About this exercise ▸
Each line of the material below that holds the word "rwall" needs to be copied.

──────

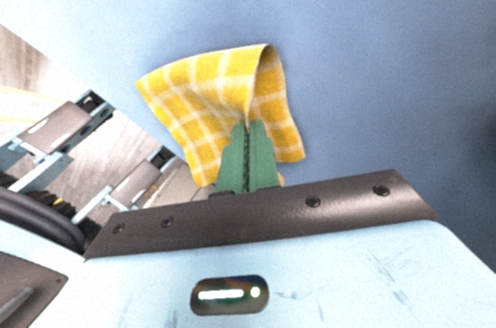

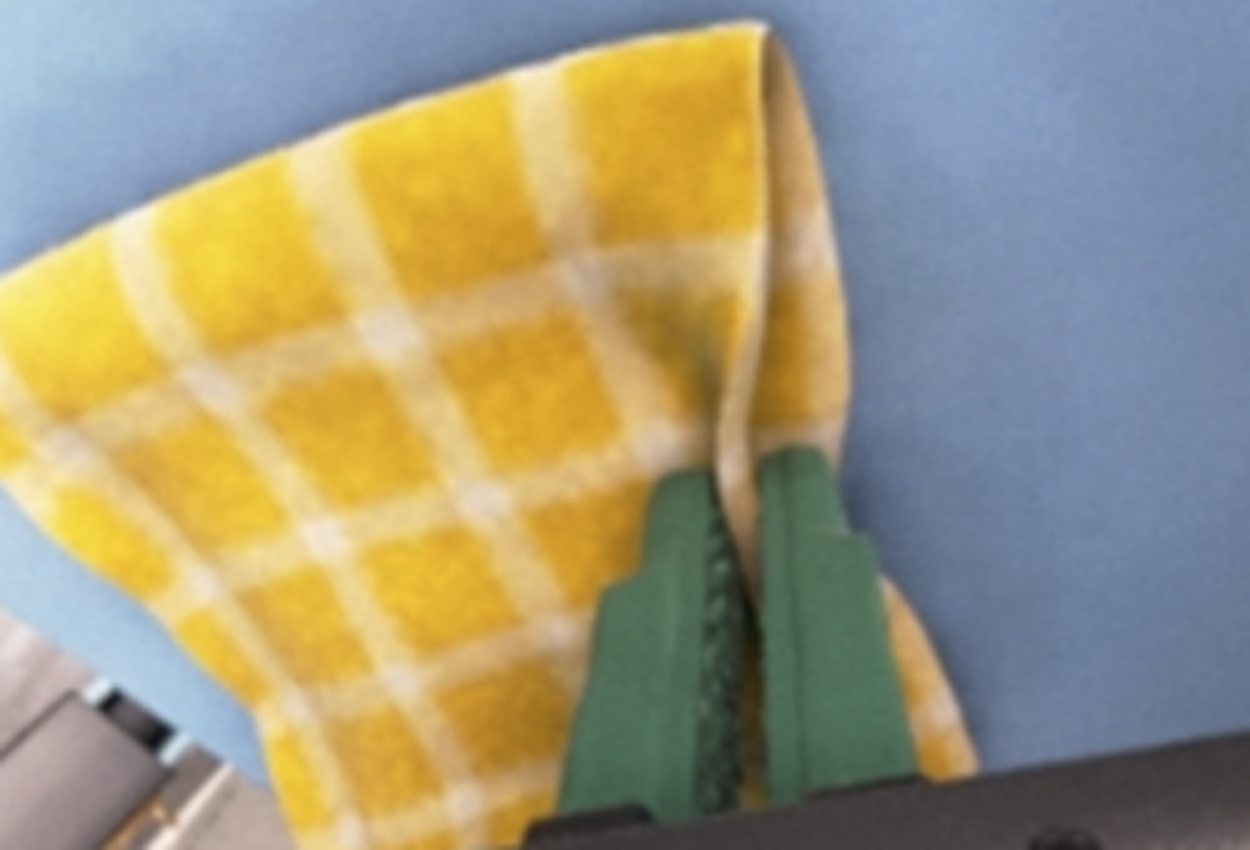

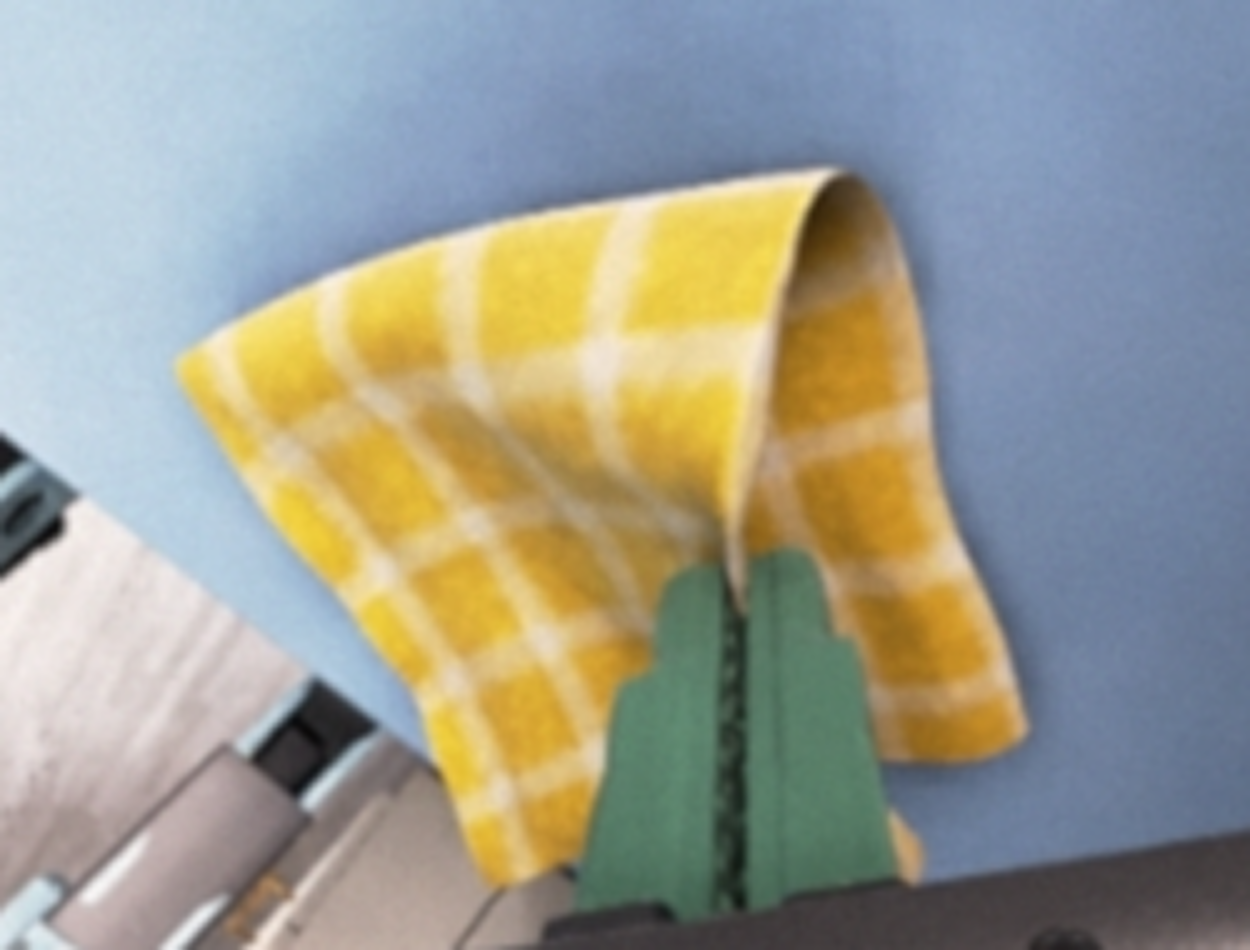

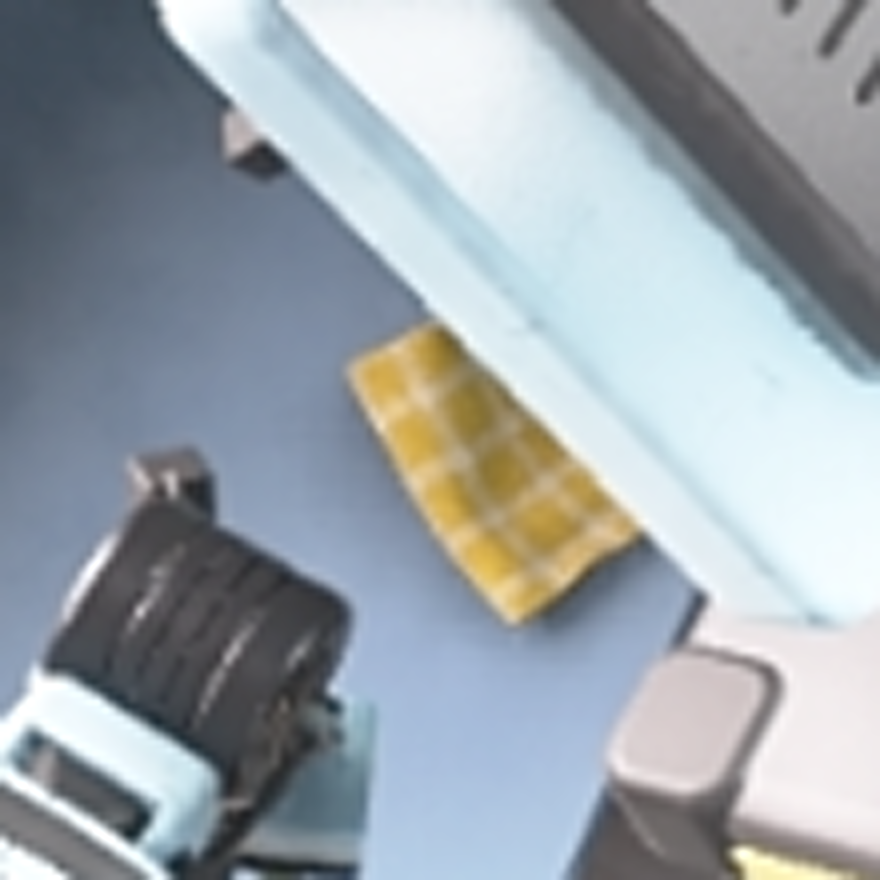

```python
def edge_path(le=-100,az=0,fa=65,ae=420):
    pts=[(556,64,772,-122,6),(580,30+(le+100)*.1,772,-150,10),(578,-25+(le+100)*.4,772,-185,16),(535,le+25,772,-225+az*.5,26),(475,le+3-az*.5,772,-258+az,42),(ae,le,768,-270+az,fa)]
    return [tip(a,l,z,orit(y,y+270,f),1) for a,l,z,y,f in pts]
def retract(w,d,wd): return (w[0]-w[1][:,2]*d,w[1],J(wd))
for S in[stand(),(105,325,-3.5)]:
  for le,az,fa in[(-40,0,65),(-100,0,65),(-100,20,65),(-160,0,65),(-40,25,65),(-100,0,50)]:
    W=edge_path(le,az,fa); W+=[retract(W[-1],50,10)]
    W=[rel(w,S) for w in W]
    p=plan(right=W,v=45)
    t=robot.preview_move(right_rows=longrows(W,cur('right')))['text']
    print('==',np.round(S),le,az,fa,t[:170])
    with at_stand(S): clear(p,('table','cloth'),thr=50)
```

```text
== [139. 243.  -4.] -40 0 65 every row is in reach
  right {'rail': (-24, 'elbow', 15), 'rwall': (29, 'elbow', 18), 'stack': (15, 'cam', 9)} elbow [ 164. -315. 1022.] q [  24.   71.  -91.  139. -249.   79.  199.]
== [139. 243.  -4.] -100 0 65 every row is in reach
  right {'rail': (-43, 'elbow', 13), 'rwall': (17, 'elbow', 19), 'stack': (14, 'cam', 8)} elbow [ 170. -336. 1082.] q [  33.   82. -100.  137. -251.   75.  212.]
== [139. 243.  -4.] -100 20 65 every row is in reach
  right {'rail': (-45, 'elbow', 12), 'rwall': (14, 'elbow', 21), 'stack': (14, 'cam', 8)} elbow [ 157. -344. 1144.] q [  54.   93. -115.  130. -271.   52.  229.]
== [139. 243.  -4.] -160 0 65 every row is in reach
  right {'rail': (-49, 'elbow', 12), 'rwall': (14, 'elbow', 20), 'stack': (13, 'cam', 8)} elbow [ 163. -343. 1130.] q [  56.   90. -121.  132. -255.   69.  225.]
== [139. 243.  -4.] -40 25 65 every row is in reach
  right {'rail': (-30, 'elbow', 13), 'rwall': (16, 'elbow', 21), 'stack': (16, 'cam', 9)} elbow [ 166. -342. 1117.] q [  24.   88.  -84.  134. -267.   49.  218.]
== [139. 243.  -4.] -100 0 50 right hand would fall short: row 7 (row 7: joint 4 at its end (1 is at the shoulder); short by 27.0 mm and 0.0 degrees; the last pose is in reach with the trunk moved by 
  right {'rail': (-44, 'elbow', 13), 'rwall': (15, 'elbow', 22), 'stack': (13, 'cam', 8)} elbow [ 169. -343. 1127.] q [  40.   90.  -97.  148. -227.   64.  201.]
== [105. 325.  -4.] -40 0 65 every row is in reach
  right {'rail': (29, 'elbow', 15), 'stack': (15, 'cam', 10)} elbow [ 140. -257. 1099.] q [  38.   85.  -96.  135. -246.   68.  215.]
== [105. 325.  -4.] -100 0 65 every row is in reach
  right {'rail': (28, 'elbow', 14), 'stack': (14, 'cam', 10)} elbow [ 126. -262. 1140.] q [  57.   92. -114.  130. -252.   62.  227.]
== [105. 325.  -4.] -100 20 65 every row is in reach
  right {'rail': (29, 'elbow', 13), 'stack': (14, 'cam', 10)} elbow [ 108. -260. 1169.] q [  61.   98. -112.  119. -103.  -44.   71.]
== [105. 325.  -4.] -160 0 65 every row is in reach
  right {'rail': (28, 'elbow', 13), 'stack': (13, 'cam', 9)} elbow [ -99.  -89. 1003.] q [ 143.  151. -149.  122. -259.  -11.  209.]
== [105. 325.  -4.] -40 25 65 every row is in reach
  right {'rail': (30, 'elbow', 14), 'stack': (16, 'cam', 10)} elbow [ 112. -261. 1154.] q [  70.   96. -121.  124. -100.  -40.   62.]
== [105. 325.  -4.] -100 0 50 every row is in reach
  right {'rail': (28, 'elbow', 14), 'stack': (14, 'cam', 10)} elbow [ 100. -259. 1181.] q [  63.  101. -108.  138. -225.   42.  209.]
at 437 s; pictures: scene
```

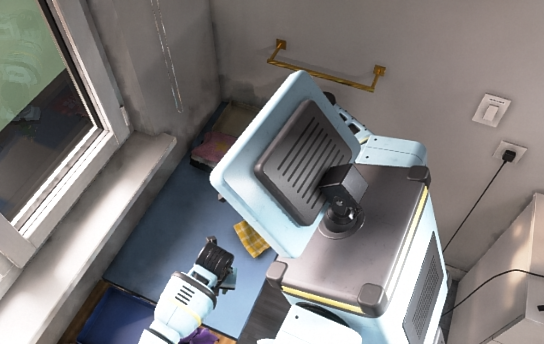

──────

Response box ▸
  right {'rail': (-24, 'elbow', 15), 'rwall': (29, 'elbow', 18), 'stack': (15, 'cam', 9)} elbow [ 164. -315. 1022.] q [  24.   71.  -91.  139. -249.   79.  199.]
  right {'rail': (-43, 'elbow', 13), 'rwall': (17, 'elbow', 19), 'stack': (14, 'cam', 8)} elbow [ 170. -336. 1082.] q [  33.   82. -100.  137. -251.   75.  212.]
  right {'rail': (-45, 'elbow', 12), 'rwall': (14, 'elbow', 21), 'stack': (14, 'cam', 8)} elbow [ 157. -344. 1144.] q [  54.   93. -115.  130. -271.   52.  229.]
  right {'rail': (-49, 'elbow', 12), 'rwall': (14, 'elbow', 20), 'stack': (13, 'cam', 8)} elbow [ 163. -343. 1130.] q [  56.   90. -121.  132. -255.   69.  225.]
  right {'rail': (-30, 'elbow', 13), 'rwall': (16, 'elbow', 21), 'stack': (16, 'cam', 9)} elbow [ 166. -342. 1117.] q [  24.   88.  -84.  134. -267.   49.  218.]
  right {'rail': (-44, 'elbow', 13), 'rwall': (15, 'elbow', 22), 'stack': (13, 'cam', 8)} elbow [ 169. -343. 1127.] q [  40.   90.  -97.  148. -227.   64.  201.]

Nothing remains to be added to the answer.